August 25, 2015 2:25 pm

Reblogged this on Public Secrets and commented:
And yet they accuse us of being superstitious. These people see their dread demon CO2 and its evil works everywhere.

Matt G
August 25, 2015 3:55 pm

On the disappearance of noctilucent clouds during the January 2005 solar proton events
http://onlinelibrary.wiley.com/doi/10.1029/2006GL028106/full
“A possible connection between the January 2005 solar proton events (SPEs) and the partial disappearance of Noctilucent clouds (NLCs) in the southern polar mesopause region is studied. Space-borne measurements of the NLC occurrence rate made with SCIAMACHY on Envisat as well as temperature measurements with MLS on Aura are employed. Immediately after the onset of the enhanced solar particle precipitation on January 16, 2005, we observe a severe decrease in the NLC occurrence rate. Between 70°S–80°S the NLC occurrence rate drops from about 80% to less than 20% within the period of enhanced solar proton fluxes.

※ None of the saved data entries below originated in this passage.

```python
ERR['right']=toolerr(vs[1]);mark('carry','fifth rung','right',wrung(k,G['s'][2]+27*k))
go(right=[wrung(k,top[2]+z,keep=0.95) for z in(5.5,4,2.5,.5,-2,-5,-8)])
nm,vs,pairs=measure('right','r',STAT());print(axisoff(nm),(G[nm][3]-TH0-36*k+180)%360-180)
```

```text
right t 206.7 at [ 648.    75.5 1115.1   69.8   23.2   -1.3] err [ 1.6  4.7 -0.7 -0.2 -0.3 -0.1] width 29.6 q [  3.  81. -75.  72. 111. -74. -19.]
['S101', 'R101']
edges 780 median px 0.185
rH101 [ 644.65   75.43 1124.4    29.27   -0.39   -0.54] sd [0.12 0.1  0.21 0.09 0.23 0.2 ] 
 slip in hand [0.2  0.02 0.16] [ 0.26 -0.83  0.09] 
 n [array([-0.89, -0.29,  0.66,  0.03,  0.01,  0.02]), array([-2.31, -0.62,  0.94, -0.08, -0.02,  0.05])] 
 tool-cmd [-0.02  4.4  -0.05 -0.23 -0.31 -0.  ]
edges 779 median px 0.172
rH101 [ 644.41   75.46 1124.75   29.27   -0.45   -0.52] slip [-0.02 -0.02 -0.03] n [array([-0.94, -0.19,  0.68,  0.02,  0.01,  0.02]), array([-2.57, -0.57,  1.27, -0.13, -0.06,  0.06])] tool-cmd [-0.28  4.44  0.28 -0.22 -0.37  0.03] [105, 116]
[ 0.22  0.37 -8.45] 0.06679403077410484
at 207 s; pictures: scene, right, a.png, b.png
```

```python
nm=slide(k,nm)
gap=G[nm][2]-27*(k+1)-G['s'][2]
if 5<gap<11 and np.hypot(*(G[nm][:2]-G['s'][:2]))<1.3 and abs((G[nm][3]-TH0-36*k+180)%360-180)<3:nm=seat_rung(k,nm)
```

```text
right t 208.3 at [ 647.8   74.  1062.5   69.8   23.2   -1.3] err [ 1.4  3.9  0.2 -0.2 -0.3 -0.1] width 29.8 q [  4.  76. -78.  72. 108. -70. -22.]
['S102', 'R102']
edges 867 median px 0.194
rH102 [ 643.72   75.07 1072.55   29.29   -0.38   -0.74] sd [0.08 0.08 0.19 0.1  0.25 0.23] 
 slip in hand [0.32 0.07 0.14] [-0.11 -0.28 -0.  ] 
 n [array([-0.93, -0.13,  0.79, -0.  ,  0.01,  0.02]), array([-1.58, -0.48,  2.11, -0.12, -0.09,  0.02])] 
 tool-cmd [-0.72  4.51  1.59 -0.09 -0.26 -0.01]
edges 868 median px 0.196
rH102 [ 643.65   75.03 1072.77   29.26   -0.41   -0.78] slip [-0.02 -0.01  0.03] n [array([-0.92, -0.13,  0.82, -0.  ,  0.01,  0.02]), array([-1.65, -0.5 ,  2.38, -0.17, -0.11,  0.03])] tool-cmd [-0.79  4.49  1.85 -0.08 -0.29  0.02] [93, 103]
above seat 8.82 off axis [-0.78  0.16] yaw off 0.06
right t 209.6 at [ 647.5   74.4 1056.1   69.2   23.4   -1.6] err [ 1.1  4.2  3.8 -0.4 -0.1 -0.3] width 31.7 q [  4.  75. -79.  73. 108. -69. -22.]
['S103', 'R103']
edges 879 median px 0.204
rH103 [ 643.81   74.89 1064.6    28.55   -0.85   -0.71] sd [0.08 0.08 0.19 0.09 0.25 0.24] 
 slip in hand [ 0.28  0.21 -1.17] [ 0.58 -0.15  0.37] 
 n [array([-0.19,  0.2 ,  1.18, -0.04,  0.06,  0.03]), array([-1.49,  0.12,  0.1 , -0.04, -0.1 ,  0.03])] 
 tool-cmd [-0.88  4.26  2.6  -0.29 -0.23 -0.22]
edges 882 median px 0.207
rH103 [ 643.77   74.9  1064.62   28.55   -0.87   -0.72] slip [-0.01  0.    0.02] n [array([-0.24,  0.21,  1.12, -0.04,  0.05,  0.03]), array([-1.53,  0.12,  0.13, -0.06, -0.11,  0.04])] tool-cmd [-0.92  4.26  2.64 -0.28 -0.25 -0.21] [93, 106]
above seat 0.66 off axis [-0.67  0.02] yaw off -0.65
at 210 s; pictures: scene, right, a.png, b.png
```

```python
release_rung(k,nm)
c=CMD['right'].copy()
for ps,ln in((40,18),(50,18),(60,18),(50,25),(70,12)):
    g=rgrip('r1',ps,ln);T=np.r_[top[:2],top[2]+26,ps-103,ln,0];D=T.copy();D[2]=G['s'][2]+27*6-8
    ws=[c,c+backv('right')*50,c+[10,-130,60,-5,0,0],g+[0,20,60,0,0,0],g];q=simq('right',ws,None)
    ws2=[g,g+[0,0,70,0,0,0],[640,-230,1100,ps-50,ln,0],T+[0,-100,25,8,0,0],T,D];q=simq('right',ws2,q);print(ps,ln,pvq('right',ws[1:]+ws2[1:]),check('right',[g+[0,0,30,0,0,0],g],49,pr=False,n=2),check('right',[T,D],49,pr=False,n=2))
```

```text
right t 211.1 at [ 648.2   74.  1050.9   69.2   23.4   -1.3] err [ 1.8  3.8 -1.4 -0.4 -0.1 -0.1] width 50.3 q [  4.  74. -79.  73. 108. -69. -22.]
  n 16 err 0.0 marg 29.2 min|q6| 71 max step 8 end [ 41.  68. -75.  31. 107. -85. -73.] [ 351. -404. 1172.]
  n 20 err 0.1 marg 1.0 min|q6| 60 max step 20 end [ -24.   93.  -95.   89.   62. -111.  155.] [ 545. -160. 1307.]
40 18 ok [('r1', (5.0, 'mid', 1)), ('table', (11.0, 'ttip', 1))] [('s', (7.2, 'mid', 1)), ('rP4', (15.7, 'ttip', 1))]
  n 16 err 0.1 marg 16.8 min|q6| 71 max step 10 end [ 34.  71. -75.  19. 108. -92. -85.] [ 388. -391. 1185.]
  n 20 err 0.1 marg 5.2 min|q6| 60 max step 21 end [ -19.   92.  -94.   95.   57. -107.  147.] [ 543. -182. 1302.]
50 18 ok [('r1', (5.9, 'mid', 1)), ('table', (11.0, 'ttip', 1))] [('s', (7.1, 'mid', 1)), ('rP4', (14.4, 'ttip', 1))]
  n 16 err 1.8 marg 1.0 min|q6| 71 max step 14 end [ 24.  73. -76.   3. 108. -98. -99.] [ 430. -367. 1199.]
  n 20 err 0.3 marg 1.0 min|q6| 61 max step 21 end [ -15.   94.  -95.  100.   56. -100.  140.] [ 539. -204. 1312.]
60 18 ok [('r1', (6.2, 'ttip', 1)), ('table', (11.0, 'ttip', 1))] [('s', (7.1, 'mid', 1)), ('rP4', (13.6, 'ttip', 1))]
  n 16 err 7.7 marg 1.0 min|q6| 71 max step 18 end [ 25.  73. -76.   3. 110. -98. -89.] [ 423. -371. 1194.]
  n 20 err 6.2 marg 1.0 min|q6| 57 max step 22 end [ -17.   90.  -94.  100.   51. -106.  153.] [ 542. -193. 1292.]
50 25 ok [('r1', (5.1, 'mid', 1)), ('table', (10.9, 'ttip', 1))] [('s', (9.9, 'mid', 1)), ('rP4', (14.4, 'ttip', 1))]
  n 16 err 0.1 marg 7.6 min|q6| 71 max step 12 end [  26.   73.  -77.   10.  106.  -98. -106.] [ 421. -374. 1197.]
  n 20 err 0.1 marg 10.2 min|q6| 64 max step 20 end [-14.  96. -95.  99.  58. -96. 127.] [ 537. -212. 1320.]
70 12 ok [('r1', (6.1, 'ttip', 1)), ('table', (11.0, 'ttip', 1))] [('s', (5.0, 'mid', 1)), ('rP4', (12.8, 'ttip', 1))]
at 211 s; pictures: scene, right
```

Throughout this period an anti-correlation between NLC occurrence rate and temperatures at NLC altitude is found, and the disappearance of NLCs is apparently caused by increasing temperatures. Potential mechanisms leading to the warming are discussed.”
A better understanding of the potential impact of solar proton events as well as energetic electron events is required, particularly since SPEs occur more frequently during solar maximum, and a solar cycle variation in NLC occurrence frequencies or NLC albedos may be introduced.
Seems to me that the increased recent noctilucent clouds have been due to longer and quieter solar periods. There have been historical reports in the past of amazing noctilucent cloud events frequently shown around the Little Ice Age and early 20th century. Maybe what’s been observed should also occur in the northern polar mesopause region too, with noticeable increased noctilucent clouds.

catweazle666
August 25, 2015 4:08 pm

One of my toenails went all funny and the doctor gave some anti-fungal nail varnish.
I reckon that was global warming too, should I report it to Gavin Schmitt?

Neil Jordan
August 25, 2015 5:58 pm

“Strange blue light glowing at the edge of space first appeared over polar regions in 1885. . .” As I recall from an earlier WUWT post, there were no scientists or polar observers in polar regions before 1885. This NLC article is an example of argument from ignorance
Sent from my iPhone
>

Andrew Duffin
August 26, 2015 2:38 am

“Strange blue lights glowing on the edge of space first appeared over polar regions in 1885”
Um, I think that should be “…were first noticed in 1885…”.
Rather like the “hole” in the Ozone layer, they were there all the time but nobody looked, or had the instruments to see.

Matt G
August 26, 2015 3:32 pm

Before 1885 these lights were seen in Northern Europe on occasions and a polar visit wasn’t always necessary. The Vikings and our Scandinavian ancestors used to watch the northern lights and they were seen in Northern Canada and Northern areas of Russia and Asia too. Not that nobody looked, you didn’t need to visit the polar regions to see it during past history.